Basarnas Kendari Terjunkan Tim Gabungan Cari Korban Longboat Tenggelam di Perairan Tolandona

131
×

Basarnas Kendari Terjunkan Tim Gabungan Cari Korban Longboat Tenggelam di Perairan Tolandona

Sebarkan artikel ini

BUTON TENGAH — Tim SAR Gabungan kembali melanjutkan operasi pencarian terhadap satu korban yang hilang akibat kecelakaan dua unit longboat yang terbalik dan tenggelam di sekitar Perairan Tolandona, Kabupaten Buton Tengah, Senin (10/11/2025).

Dari empat orang yang berada di atas kapal (person on board/POB), tiga orang berhasil selamat, sementara satu korban masih dalam pencarian.

Kepala Kantor Pencarian dan Pertolongan (Basarnas) Kendari, Amiruddin A.S, menjelaskan operasi pencarian pada hari kedua dimulai pukul 06.30 Wita, Senin (10/11/2025).
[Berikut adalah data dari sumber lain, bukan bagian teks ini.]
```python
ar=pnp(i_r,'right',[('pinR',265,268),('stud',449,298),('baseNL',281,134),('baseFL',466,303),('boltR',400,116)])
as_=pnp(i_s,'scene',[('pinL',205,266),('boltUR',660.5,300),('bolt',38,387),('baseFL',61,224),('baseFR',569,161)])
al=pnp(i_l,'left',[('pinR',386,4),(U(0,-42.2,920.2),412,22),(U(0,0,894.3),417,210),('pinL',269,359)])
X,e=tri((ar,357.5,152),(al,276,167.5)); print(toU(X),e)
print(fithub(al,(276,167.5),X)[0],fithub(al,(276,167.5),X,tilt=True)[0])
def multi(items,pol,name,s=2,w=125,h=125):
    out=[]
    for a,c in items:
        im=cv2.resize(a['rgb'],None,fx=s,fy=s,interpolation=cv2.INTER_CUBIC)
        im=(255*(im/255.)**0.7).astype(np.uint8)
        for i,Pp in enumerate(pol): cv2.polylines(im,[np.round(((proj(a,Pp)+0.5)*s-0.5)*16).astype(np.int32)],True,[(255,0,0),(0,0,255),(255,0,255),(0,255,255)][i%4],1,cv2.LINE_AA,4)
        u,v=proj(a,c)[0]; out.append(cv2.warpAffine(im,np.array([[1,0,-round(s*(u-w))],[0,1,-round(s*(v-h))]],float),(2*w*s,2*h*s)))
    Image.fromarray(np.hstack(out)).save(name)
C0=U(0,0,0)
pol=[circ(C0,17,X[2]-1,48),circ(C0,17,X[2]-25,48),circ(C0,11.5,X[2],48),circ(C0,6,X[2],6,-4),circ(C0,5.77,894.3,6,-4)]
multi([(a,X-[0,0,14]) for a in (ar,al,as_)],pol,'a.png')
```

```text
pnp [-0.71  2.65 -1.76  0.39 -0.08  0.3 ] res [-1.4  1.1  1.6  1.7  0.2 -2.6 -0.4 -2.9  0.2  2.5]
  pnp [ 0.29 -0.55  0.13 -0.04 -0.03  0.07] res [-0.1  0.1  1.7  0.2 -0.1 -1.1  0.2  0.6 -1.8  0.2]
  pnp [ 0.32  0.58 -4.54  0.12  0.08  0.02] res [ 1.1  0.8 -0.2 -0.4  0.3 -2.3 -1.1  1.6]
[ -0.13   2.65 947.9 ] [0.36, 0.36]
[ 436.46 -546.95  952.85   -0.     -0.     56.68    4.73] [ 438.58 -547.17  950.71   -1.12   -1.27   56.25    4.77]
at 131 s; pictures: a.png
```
Pencarian dilakukan dengan membagi dua tim di lokasi berbeda.

“Tim 1 menggunakan Rigid Inflatable Boat (RIB) untuk menyisir area sekitar Last Known Position (LKP) dengan luas pencarian 1,5 mil laut persegi, sedangkan Tim 2 menggunakan longboat menyisir area seluas 1 mil laut persegi,” jelas Amiruddin.
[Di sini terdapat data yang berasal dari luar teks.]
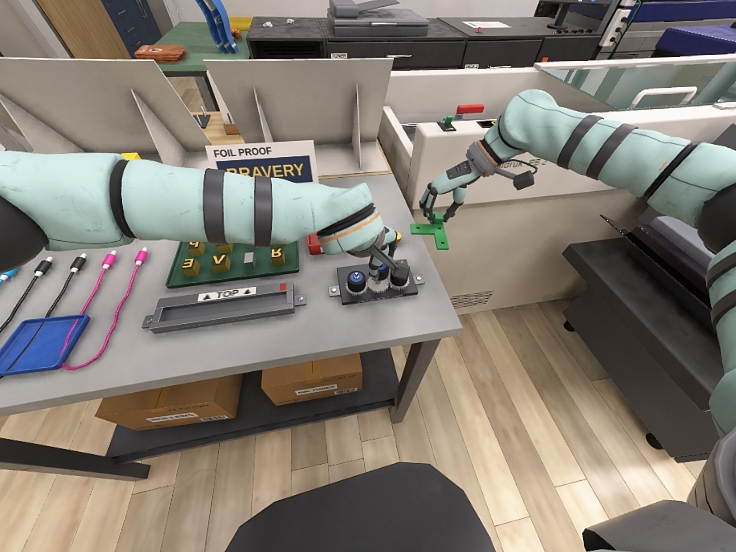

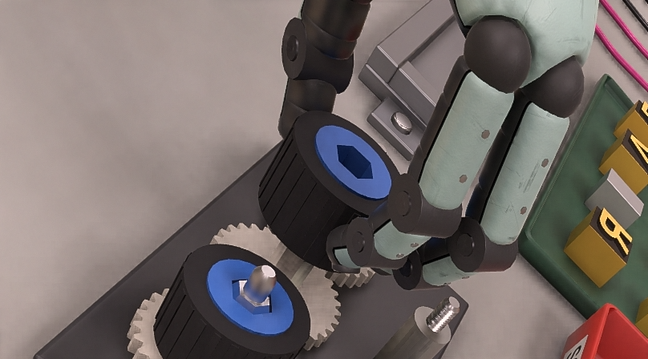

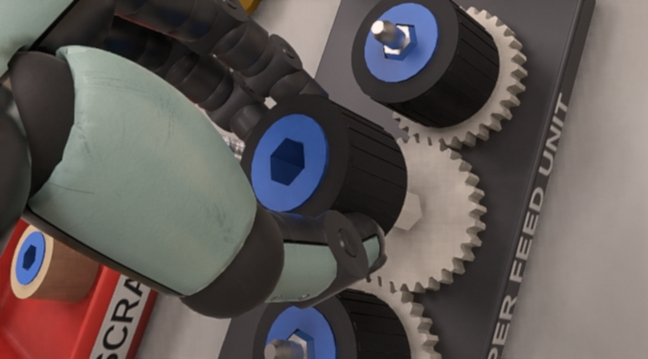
Adapun data korban sebagai berikut:
1. Ali Sofian (laki-laki) — selamat
2. Fadli Anihu (laki-laki) — selamat
3. Fikar (laki-laki) — selamat
4. Arif Kurniawan (laki-laki, 35 tahun) — dalam pencarian (DP)
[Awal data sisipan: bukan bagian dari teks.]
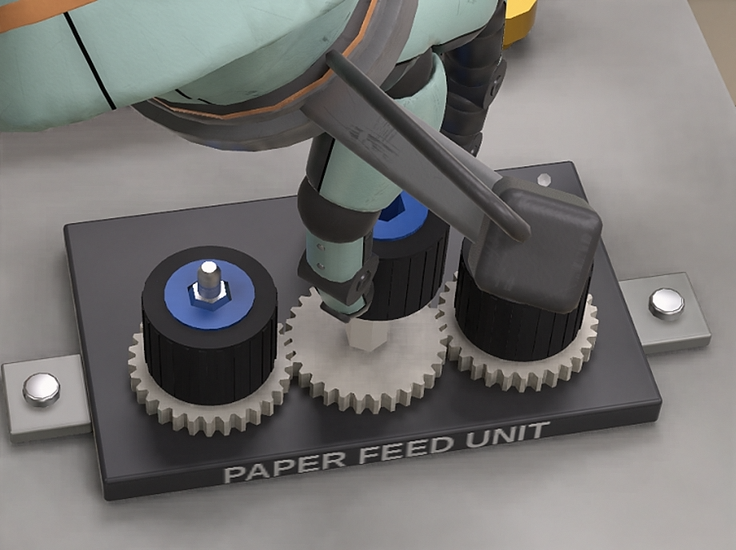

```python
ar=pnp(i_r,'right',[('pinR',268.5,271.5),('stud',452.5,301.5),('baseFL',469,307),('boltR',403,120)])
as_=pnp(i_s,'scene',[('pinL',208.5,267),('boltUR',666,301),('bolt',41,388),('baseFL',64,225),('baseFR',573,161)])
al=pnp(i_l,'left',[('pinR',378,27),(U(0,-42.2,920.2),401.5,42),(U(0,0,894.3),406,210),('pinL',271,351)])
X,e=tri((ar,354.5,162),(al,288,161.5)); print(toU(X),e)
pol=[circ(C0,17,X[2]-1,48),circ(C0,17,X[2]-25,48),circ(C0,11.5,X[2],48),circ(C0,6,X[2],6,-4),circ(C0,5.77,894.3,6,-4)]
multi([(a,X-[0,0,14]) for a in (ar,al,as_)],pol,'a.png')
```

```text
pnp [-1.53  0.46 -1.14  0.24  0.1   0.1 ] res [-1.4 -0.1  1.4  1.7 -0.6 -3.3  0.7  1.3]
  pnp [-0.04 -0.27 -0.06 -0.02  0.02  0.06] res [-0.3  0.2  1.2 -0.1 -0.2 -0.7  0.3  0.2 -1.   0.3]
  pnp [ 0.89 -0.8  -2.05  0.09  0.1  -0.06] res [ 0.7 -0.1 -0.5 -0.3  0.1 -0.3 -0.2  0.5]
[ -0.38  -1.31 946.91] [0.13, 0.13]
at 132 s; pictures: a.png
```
Seluruh korban diketahui merupakan warga Kelurahan Kantalai, Kecamatan Lea-Lea, Kota Baubau.

Operasi pencarian melibatkan sejumlah unsur gabungan, yakni Staf Operasi KPP Kendari, Pos SAR Baubau, Pos AL Baubau, Polair Baubau, Polsek Sangia Wambulu, Polsek Lea-Lea, BPBD Baubau, serta masyarakat dan keluarga korban.

Sementara itu, peralatan yang dikerahkan meliputi RIB, longboat, peralatan selam, alat pendeteksi bawah air (AquaEye), drone thermal, perlengkapan medis dan evakuasi, peralatan komunikasi, serta perlengkapan keselamatan lainnya.

Kronologis kejadian bermula pada Minggu, 9 November 2025, sekitar pukul 10.38 Wita, saat dua longboat yang ditumpangi empat orang tenggelam dan terbawa arus di Perairan Tolandona.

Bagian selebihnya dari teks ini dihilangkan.